Their path was eased by Ferraro, who believed that a childhood tragedy set up her moment in history.

"I've often said that if my father hadn't died, I might not have done anything," Ferraro once told Steinem in an interview. "I saw my mother left suddenly with kids and no money.... I wanted to be able to take care of myself and not miss a beat."

Born Aug. 26, 1935, in Newburgh, N.Y., she was the pampered daughter of Antonetta and Dominick Ferraro, Italian immigrants who had lost a son, Gerard, in a car crash and were so overjoyed at her birth a few years later that they named her Geraldine, in memory of him.

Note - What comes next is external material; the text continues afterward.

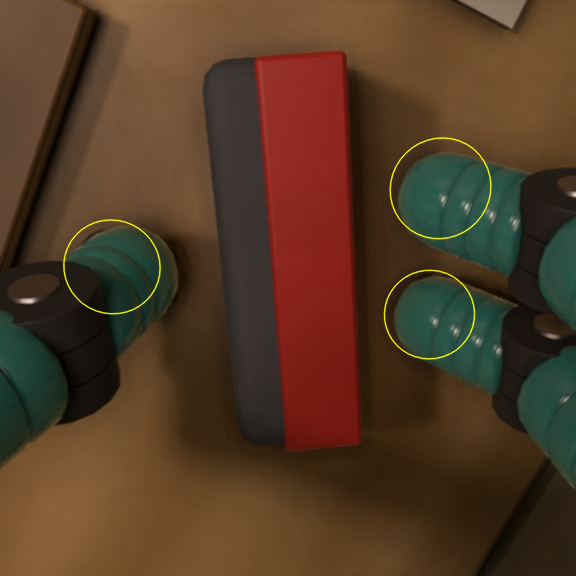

Dominick Ferraro ran a successful restaurant in Newburgh. When business fell on hard times, he turned to running a numbers game and was arrested. On the morning he was to appear in court, he died of an apparent heart attack. Ferraro was 8.

She became seriously anemic -- doctors told her she had internalized her grief -- and was unable to attend school for months. Strapped for money, her mother moved the family to a cramped Bronx apartment and took a job as a crochet beader. By scrimping on meat and other luxuries, she managed to send Ferraro to Marymount, an exclusive parochial school in Tarrytown, N.Y., and later to Marymount Manhattan College.

Ferraro graduated and became an elementary school teacher in Queens. At night she put herself through Fordham Law School, one of two women in a class of 179 whose professors resented her for "taking a man's rightful place."

Years later, when she was raising three children of her own and finally had begun to practice law, Ferraro split her legal fees with her mother and kept her maiden name in tribute.